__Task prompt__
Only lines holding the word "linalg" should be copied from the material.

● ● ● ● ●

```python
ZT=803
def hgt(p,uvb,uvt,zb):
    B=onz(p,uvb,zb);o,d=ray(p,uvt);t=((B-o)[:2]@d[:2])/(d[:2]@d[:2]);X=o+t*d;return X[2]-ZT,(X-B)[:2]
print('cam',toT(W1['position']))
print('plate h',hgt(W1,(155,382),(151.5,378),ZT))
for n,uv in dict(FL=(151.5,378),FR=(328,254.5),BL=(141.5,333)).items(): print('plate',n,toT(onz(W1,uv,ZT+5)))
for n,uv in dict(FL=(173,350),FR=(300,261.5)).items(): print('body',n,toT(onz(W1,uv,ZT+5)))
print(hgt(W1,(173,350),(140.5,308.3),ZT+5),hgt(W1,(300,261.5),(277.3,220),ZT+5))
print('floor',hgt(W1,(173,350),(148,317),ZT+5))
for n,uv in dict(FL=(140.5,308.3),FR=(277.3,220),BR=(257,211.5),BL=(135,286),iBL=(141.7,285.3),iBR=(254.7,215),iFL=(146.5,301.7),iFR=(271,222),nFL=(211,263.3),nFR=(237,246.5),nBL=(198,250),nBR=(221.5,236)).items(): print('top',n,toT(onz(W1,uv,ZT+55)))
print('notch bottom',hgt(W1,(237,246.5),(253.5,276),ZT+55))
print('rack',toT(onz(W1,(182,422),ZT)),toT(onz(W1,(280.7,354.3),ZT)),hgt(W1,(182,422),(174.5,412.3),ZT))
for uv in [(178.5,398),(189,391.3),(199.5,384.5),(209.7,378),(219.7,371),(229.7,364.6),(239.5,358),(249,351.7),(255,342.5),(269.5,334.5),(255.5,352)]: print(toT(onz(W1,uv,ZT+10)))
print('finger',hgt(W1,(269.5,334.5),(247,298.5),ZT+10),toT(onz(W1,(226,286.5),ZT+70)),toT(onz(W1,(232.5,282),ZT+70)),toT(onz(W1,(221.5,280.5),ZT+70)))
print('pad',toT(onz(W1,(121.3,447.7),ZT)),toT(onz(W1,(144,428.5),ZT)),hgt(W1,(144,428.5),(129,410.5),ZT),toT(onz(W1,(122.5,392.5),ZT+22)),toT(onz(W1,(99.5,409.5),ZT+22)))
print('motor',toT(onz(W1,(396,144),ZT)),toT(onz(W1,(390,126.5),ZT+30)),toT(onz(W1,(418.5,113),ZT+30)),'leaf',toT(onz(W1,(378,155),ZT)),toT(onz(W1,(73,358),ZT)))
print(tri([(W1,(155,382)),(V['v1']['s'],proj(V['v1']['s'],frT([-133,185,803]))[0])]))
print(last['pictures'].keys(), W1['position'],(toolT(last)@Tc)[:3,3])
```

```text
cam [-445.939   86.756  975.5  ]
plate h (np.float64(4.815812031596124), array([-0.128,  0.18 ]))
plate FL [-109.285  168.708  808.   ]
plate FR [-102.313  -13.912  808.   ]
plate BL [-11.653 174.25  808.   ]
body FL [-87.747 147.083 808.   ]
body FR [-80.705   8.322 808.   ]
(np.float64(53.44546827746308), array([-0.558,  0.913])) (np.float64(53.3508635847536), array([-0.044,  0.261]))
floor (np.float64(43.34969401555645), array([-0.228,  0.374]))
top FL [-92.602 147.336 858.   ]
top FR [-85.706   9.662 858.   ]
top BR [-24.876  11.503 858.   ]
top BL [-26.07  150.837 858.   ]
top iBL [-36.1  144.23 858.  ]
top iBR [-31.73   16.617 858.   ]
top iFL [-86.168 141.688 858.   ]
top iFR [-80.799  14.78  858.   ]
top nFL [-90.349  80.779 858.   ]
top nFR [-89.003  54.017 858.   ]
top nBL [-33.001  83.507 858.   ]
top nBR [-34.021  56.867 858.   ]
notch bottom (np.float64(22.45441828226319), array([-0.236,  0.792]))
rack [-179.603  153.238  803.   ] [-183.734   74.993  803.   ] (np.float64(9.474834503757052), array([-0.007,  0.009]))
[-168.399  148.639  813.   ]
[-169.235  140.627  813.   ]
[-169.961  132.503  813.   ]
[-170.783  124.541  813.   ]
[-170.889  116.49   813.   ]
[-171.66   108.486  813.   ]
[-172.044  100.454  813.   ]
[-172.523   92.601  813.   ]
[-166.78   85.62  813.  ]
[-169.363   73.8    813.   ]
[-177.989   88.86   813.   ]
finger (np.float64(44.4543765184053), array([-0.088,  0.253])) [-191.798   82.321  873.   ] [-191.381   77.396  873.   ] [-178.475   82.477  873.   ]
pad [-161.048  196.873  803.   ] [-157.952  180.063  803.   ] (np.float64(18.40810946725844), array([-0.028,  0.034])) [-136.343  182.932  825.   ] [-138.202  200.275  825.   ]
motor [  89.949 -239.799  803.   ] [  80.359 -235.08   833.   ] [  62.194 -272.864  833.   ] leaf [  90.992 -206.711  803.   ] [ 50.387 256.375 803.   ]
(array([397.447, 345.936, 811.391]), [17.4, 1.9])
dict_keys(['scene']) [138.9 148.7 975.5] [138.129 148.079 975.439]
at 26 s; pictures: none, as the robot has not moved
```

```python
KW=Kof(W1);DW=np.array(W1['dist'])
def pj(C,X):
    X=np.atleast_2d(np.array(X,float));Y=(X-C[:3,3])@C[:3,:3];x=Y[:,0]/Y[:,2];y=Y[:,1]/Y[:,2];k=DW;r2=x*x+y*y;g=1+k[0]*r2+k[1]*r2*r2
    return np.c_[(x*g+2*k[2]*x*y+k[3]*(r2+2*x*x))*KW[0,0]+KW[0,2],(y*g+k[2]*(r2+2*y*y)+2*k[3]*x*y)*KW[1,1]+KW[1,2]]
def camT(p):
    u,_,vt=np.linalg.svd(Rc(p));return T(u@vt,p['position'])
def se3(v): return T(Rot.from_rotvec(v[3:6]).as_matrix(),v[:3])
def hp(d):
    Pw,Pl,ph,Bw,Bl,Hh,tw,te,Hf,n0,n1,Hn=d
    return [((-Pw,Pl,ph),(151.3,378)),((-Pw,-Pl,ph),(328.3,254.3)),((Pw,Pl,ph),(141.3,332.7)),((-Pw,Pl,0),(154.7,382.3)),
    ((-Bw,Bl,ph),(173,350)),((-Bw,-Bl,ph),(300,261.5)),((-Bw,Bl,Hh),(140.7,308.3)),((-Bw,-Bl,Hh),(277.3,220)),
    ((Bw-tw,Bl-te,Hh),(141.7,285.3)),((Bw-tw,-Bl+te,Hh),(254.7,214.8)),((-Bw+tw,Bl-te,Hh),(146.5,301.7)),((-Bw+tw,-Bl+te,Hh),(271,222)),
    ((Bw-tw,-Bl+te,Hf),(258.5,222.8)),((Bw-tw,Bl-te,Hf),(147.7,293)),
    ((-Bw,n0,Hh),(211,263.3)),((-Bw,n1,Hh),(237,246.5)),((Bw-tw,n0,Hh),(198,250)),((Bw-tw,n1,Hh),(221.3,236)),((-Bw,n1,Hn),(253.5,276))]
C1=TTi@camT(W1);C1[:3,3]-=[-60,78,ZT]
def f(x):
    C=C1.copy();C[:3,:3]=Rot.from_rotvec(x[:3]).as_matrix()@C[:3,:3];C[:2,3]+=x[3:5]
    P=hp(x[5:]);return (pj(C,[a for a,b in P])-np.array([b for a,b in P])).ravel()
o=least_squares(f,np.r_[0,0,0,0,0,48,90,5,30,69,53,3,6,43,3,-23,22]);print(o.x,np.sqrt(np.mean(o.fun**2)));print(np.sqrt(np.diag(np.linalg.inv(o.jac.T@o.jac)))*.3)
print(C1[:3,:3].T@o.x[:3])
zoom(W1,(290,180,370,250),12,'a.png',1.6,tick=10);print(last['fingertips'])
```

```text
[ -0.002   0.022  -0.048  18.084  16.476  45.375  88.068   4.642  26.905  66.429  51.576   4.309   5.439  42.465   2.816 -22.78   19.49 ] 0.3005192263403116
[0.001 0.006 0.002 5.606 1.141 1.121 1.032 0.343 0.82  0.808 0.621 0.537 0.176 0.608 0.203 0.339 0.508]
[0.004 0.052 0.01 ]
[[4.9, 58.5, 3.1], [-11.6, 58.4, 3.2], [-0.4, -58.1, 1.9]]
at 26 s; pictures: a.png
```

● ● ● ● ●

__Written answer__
    u,_,vt=np.linalg.svd(Rc(p));return T(u@vt,p['position'])
o=least_squares(f,np.r_[0,0,0,0,0,48,90,5,30,69,53,3,6,43,3,-23,22]);print(o.x,np.sqrt(np.mean(o.fun**2)));print(np.sqrt(np.diag(np.linalg.inv(o.jac.T@o.jac)))*.3)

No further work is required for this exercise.